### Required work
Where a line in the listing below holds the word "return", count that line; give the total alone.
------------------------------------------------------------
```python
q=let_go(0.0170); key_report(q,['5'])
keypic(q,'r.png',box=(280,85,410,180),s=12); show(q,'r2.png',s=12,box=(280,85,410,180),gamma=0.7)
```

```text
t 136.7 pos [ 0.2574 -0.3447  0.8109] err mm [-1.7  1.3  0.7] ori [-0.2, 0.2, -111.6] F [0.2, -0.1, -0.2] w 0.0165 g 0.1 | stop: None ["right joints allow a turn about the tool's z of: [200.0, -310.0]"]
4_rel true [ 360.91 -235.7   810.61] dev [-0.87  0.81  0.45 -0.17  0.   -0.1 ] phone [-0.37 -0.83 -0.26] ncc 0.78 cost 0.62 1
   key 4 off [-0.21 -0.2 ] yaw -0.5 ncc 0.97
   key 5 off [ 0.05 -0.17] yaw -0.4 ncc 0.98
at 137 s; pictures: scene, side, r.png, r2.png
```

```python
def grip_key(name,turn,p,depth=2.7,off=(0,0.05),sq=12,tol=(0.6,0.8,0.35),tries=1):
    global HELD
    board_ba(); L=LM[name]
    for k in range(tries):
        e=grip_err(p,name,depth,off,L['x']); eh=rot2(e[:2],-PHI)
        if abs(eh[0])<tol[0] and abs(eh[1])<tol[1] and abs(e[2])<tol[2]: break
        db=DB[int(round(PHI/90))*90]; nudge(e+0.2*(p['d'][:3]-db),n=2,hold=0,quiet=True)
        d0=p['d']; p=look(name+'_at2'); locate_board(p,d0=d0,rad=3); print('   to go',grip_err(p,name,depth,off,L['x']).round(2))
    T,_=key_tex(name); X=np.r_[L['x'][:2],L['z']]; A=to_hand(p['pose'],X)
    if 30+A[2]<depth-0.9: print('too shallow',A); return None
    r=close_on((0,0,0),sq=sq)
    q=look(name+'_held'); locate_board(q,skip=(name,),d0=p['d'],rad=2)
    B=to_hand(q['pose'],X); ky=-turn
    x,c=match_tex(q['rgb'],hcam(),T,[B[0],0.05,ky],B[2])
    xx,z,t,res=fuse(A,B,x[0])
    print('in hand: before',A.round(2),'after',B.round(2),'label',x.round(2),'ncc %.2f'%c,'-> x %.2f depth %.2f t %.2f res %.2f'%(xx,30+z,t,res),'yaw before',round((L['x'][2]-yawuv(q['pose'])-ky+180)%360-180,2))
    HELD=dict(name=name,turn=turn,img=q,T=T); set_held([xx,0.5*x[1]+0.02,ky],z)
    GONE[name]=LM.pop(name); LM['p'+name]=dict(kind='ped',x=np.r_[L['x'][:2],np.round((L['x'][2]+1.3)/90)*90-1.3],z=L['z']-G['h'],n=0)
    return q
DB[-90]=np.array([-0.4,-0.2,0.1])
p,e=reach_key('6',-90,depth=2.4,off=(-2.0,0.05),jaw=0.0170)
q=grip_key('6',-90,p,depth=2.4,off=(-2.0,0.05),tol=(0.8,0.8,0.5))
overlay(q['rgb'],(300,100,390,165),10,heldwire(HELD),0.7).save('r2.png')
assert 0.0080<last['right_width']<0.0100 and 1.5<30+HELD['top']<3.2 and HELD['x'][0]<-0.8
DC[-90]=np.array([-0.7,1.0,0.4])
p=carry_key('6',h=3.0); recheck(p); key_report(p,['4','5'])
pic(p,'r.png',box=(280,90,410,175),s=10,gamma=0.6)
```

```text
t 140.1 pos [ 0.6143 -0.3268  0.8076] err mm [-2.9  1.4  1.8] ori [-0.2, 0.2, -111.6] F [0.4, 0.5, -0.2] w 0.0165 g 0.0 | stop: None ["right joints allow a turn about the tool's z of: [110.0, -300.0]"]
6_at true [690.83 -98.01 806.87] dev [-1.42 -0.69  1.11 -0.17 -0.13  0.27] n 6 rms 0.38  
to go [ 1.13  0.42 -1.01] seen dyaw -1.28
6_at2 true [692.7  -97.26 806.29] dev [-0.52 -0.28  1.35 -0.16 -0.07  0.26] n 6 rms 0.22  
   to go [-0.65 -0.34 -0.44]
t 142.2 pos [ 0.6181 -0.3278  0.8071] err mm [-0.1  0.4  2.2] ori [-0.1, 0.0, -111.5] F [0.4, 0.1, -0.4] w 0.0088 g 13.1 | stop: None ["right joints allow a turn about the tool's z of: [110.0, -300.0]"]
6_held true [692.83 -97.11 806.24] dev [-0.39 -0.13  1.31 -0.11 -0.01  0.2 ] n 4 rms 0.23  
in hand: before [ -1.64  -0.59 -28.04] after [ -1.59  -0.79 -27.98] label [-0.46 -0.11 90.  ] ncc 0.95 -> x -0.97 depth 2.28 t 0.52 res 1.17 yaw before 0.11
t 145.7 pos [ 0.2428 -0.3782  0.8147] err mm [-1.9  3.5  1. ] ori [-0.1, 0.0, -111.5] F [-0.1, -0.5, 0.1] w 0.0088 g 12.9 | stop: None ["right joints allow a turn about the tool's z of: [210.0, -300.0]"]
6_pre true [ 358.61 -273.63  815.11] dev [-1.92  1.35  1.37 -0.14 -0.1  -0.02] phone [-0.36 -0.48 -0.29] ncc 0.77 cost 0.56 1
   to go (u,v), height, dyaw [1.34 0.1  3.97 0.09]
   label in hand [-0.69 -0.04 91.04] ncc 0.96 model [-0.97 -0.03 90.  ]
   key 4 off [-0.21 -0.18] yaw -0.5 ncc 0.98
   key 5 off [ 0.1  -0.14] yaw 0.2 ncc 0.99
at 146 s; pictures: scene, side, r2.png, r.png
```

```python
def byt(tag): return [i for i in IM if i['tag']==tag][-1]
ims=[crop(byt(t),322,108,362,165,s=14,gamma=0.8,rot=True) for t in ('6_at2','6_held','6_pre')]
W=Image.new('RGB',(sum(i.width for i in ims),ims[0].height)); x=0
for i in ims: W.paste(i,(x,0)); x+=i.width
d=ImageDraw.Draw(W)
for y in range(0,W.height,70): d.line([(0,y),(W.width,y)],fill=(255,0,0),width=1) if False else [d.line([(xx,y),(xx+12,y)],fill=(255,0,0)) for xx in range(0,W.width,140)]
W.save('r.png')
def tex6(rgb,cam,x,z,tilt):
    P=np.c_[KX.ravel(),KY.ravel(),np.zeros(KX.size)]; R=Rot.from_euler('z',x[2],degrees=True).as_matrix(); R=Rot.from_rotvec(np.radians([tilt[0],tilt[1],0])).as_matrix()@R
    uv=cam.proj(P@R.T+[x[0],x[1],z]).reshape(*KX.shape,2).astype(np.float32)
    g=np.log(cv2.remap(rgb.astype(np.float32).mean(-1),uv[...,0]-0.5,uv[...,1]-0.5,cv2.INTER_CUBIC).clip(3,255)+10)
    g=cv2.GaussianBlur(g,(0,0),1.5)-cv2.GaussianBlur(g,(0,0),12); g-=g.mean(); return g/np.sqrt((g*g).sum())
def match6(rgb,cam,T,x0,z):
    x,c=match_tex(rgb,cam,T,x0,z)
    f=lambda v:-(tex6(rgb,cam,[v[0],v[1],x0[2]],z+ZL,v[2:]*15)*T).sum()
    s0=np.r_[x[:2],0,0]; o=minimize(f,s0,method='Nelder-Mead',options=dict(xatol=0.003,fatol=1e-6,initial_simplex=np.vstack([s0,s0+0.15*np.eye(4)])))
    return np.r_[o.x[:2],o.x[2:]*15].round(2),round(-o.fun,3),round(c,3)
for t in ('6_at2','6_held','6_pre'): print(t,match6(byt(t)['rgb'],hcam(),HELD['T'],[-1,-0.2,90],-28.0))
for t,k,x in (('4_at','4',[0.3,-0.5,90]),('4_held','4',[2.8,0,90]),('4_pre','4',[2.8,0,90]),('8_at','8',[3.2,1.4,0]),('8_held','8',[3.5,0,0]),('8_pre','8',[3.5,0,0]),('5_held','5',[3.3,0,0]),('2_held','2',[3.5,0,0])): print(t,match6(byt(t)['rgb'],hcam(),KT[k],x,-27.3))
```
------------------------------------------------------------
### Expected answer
5